Question

If \( a_1, a_2, a_3, \dots \) are the terms of an increasing geometric progression such that \[ a_1 + a_3 + a_5 = 21, \quad a_1a_3a_5 = 64 \] then \[ a_1 + a_2 + a_3 \] is

• A. 5
• B. 7
• C. 10
• D. 15

Hint:

For geometric progressions, always use the ratio of terms to express terms in terms of a single variable and simplify accordingly.

Answer 1

The Correct Option is B

To solve this problem, we must first understand the properties of a geometric progression. Given is a sequence \(a_1, a_2, a_3, \dots\) which is an increasing geometric progression.

We know two conditions:

1. \(a_1 + a_3 + a_5 = 21\)
2. \(a_1a_3a_5 = 64\)

For a geometric progression, each term can be expressed in terms of the first term \(a_1\) and the common ratio \(r\). Thus:

• \(a_2 = a_1 r\)
• \(a_3 = a_1 r^2\)
• \(a_5 = a_1 r^4\)

Now, substituting these into the equation:

1. \(a_1 + a_3 + a_5 = 21\)
   • \(a_1 + a_1 r^2 + a_1 r^4 = 21\)
   • \(a_1 (1 + r^2 + r^4) = 21\)
2. \(a_1 a_3 a_5 = 64\)
   • \(a_1 \cdot a_1 r^2 \cdot a_1 r^4 = 64\)
   • \(a_1^3 r^6 = 64\)

From the equation \(a_1^3 r^6 = 64\), we can solve for \(a_1\) and \(r\):

• \(a_1^3 (r^6) = 64\)
• Taking the cube root of both sides: \(a_1 r^2 = 4\)

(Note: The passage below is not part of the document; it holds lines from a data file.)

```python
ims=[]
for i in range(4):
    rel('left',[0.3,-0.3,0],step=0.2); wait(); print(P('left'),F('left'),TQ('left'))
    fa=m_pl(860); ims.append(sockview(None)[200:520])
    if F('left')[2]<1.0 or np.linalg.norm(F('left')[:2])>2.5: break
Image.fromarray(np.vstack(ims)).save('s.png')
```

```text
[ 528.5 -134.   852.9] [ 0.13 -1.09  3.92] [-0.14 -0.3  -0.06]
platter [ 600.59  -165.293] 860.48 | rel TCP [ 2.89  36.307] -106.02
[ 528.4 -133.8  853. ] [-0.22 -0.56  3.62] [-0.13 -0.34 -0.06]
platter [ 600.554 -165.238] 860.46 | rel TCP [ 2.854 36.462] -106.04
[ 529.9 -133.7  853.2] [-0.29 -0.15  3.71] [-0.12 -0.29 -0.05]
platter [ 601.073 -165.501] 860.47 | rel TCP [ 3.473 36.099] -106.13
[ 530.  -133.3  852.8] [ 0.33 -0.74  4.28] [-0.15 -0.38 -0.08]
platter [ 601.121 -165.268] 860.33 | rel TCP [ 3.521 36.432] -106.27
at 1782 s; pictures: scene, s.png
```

Substitute \(r^2 = \frac{4}{a_1}\) into the equation \(a_1(1 + r^2 + r^4) = 21\):

1. \(1 + \frac{4}{a_1} + \frac{16}{a_1^2} = \frac{21}{a_1}\)
2. Multiplying through by \(a_1^2\) to eliminate the fractions gives:
3. \(a_1^2 + 4a_1 + 16 = 21a_1\)
4. Rearrange to form a quadratic equation:
5. \(a_1^2 - 17a_1 + 16 = 0\)

Use the quadratic formula to solve for \(a_1\):

\(a_1 = \frac{-b \pm \sqrt{b^2 - 4ac}}{2a}\) where \(a = 1\), \(b = -17\), and \(c = 16\).

• \(a_1 = \frac{17 \pm \sqrt{289 - 64}}{2}\)
• \(a_1 = \frac{17 \pm \sqrt{225}}{2}\)
• \(a_1 = \frac{17 \pm 15}{2}\)

The two potential solutions for \(a_1\) are:

• \(a_1 = \frac{32}{2} = 16\)
• \(a_1 = \frac{2}{2} = 1\)

Since \((a_1 = 16)\) would make the sequence constant (which contradicts being increasing), we select \(a_1 = 1\). With \(a_1 = 1\), and we already derived \(a_1r^2 = 4\); so \(r^2 = 4\), giving \(r = 2\).

Now calculate \(a_1 + a_2 + a_3\):

• \(a_1 = 1\), \(a_2 = 2\), \(a_3 = 4\).
• Thus, \(a_1 + a_2 + a_3 = 1 + 2 + 4 = 7\).

Therefore, the sum \(a_1 + a_2 + a_3\) is 7.